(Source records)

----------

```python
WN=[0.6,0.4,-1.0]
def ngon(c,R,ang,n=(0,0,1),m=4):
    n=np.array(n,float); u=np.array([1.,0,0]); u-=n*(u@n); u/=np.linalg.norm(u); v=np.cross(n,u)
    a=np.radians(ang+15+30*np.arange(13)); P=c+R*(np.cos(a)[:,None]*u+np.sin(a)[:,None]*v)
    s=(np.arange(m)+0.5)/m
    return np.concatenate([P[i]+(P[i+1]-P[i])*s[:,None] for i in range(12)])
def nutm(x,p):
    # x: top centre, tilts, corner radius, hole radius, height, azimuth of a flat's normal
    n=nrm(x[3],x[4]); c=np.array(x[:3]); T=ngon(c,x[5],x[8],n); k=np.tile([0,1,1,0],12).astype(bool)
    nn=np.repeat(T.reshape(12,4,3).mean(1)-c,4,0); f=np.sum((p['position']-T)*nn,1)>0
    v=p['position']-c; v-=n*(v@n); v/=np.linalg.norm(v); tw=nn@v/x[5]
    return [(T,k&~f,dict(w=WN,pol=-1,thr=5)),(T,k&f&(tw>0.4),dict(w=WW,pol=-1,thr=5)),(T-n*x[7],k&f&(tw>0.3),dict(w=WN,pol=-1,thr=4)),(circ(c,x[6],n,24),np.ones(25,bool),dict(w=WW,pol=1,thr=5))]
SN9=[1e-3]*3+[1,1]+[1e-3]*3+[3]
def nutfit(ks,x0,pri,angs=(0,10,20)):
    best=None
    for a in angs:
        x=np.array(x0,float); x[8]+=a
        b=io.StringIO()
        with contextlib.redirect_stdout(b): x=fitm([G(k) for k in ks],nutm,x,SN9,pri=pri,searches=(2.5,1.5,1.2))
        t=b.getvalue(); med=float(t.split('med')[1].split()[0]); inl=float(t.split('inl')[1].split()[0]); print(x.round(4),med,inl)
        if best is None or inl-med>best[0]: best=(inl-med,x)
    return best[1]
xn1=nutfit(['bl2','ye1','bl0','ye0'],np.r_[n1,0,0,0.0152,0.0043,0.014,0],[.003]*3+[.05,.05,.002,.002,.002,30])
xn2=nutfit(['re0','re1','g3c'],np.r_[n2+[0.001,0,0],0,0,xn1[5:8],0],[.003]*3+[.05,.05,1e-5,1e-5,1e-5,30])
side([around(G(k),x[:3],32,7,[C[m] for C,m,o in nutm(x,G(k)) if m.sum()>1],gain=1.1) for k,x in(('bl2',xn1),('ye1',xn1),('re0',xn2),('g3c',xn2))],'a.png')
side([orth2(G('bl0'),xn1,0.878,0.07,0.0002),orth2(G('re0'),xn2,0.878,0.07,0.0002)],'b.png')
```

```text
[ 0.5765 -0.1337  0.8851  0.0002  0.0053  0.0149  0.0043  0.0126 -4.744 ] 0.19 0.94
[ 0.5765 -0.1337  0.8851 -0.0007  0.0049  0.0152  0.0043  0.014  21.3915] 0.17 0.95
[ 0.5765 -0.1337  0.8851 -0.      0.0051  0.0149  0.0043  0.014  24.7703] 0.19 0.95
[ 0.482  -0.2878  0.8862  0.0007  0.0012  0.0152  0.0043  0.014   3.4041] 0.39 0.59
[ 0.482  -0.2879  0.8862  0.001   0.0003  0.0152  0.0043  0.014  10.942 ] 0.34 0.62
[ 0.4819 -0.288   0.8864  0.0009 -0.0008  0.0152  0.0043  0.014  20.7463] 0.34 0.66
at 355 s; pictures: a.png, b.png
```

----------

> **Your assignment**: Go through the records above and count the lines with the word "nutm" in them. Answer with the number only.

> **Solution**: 3